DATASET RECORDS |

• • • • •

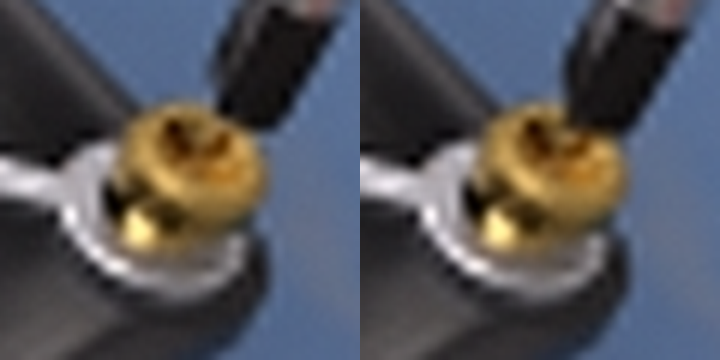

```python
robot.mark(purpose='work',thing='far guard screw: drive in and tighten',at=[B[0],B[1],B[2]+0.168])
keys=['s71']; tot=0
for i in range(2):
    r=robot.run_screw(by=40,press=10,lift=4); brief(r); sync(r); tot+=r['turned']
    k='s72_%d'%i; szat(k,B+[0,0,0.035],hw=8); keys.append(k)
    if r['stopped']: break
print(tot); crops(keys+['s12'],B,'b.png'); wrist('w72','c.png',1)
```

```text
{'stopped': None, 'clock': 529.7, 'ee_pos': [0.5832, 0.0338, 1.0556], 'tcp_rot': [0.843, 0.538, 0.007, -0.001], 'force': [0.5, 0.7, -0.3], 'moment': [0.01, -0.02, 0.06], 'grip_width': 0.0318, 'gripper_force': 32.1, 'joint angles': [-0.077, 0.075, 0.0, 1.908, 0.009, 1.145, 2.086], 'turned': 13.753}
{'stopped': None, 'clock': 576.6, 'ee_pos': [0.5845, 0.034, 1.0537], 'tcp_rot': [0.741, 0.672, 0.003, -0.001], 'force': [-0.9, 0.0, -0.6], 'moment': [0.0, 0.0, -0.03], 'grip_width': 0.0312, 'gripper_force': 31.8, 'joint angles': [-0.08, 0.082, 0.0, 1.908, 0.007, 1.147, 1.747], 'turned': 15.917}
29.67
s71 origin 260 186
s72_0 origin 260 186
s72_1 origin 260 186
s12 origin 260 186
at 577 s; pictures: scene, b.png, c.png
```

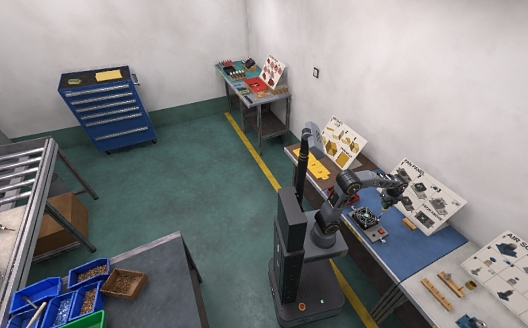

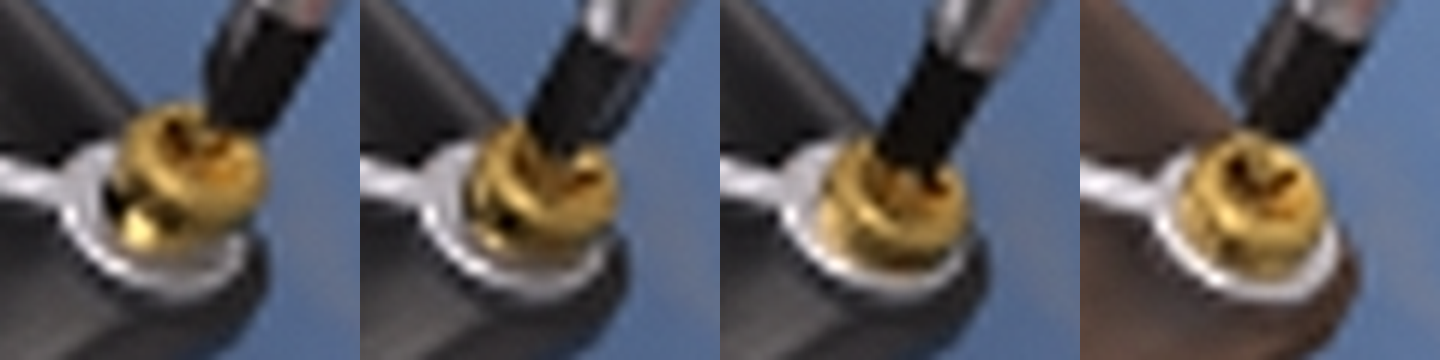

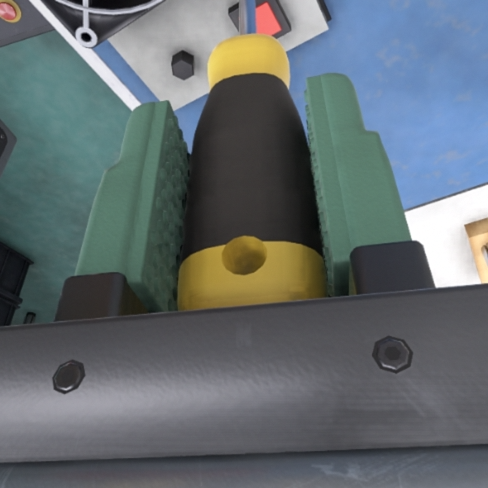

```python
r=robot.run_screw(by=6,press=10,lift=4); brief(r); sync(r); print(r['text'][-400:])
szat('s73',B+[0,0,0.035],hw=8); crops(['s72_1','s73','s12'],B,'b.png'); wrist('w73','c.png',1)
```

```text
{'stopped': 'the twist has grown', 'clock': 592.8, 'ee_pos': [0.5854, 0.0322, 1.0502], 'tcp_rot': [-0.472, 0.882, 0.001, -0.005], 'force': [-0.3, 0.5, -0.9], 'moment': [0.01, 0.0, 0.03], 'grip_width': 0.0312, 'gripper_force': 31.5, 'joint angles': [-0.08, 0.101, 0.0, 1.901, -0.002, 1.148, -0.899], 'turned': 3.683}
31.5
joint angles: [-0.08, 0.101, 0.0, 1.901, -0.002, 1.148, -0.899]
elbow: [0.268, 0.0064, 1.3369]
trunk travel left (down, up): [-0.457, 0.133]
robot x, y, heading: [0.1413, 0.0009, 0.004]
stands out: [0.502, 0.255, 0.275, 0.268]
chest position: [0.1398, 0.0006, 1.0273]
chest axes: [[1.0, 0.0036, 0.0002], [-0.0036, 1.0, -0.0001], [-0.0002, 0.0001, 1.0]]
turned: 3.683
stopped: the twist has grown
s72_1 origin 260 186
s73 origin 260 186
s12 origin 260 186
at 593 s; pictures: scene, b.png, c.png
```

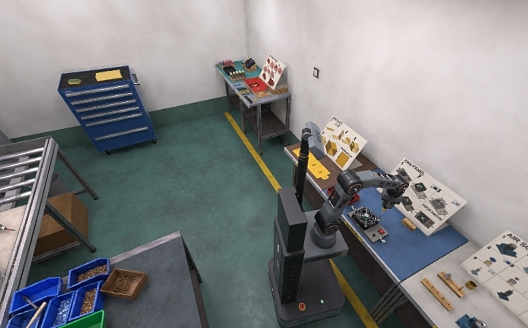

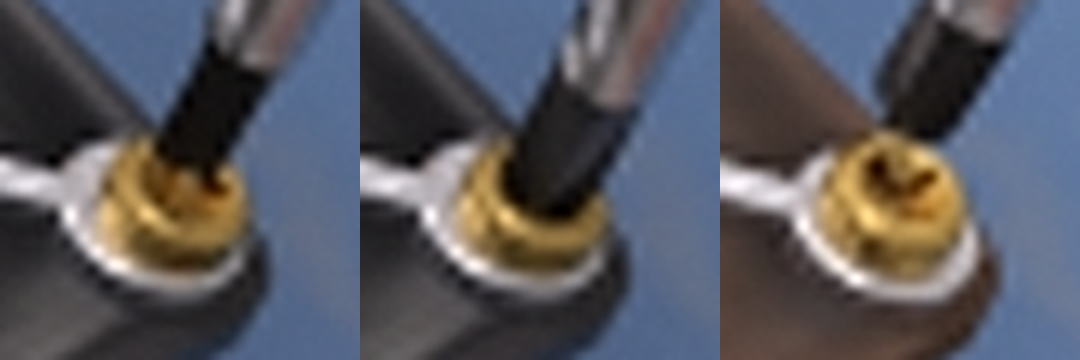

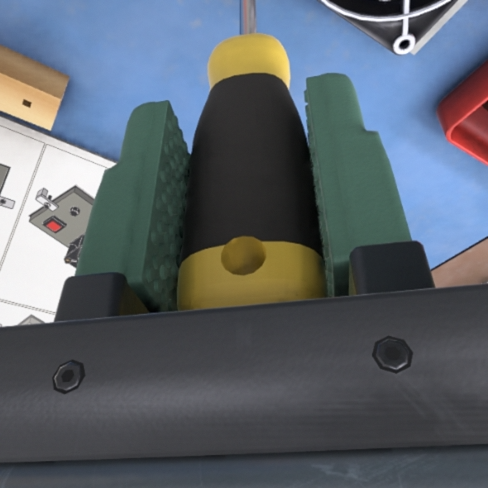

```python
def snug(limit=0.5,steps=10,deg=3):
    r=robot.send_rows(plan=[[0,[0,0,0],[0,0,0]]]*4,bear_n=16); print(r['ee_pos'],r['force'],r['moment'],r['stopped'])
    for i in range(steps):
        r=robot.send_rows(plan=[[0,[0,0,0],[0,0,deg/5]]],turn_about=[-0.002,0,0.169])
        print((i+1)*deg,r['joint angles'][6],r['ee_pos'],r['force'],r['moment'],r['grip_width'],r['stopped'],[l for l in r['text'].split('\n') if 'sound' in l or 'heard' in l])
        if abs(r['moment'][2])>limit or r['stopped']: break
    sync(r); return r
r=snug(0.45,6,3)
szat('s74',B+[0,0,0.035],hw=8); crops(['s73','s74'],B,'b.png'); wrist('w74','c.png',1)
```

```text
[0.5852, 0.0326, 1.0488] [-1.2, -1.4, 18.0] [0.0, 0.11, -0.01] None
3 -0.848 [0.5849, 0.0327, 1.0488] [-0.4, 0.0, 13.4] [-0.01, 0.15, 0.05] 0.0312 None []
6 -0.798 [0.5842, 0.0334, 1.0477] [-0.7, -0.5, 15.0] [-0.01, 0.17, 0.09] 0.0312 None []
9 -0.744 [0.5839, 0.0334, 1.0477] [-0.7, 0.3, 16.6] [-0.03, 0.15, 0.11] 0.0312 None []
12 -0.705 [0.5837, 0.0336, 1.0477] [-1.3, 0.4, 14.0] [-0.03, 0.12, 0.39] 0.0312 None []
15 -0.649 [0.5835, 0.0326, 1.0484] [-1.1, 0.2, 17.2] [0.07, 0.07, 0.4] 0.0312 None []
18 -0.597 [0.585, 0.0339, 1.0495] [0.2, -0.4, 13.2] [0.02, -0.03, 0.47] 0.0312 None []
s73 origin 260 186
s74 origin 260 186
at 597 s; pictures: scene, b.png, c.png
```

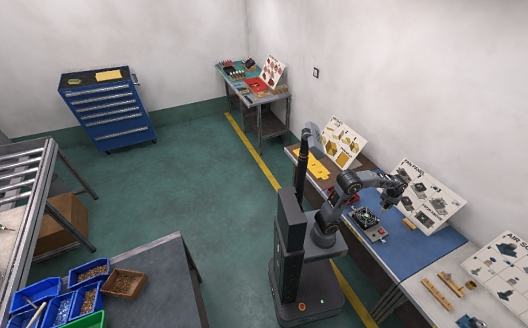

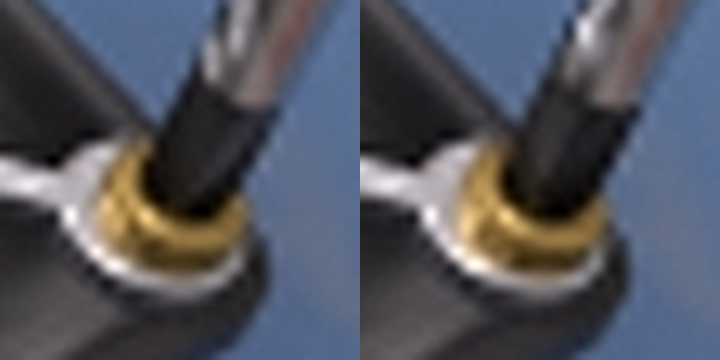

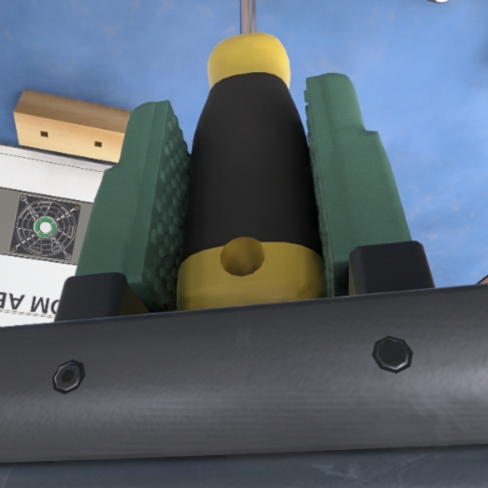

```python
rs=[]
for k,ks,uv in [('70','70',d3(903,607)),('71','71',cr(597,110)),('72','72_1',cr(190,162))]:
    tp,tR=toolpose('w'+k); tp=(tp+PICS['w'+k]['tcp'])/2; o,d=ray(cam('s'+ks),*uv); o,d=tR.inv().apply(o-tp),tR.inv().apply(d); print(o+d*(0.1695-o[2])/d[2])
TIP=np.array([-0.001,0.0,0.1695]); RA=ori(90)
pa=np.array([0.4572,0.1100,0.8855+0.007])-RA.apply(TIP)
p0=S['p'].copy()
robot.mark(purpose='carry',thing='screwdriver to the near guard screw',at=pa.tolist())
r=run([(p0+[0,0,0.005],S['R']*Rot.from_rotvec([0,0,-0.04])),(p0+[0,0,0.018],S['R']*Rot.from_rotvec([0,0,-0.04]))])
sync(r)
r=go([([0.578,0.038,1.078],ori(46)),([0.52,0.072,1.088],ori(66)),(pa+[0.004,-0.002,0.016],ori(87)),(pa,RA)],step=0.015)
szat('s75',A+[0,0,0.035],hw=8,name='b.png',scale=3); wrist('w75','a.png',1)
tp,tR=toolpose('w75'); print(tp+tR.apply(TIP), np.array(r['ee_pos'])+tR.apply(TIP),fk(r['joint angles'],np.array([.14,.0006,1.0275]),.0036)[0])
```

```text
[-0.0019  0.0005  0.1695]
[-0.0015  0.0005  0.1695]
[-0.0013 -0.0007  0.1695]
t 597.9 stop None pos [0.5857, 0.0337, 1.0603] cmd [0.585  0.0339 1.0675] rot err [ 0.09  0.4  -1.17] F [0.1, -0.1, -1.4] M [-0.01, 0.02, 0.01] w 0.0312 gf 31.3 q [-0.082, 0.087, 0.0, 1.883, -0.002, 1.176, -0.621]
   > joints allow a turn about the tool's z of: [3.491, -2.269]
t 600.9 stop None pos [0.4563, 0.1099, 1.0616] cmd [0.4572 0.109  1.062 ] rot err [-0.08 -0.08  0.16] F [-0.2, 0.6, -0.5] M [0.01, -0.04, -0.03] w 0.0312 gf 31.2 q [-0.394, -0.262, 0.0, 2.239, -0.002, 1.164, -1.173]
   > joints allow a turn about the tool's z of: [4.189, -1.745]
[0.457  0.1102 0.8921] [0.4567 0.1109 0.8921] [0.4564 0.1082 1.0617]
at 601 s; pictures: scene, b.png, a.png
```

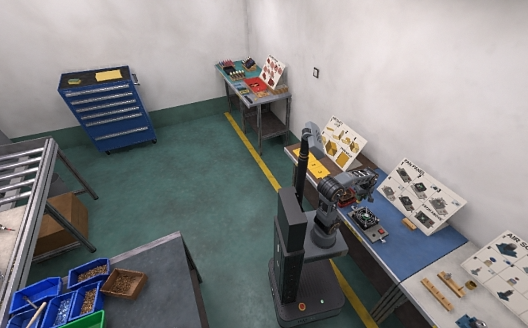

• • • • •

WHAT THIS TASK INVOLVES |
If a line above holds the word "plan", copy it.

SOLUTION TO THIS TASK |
    r=robot.send_rows(plan=[[0,[0,0,0],[0,0,0]]]*4,bear_n=16); print(r['ee_pos'],r['force'],r['moment'],r['stopped'])
        r=robot.send_rows(plan=[[0,[0,0,0],[0,0,deg/5]]],turn_about=[-0.002,0,0.169])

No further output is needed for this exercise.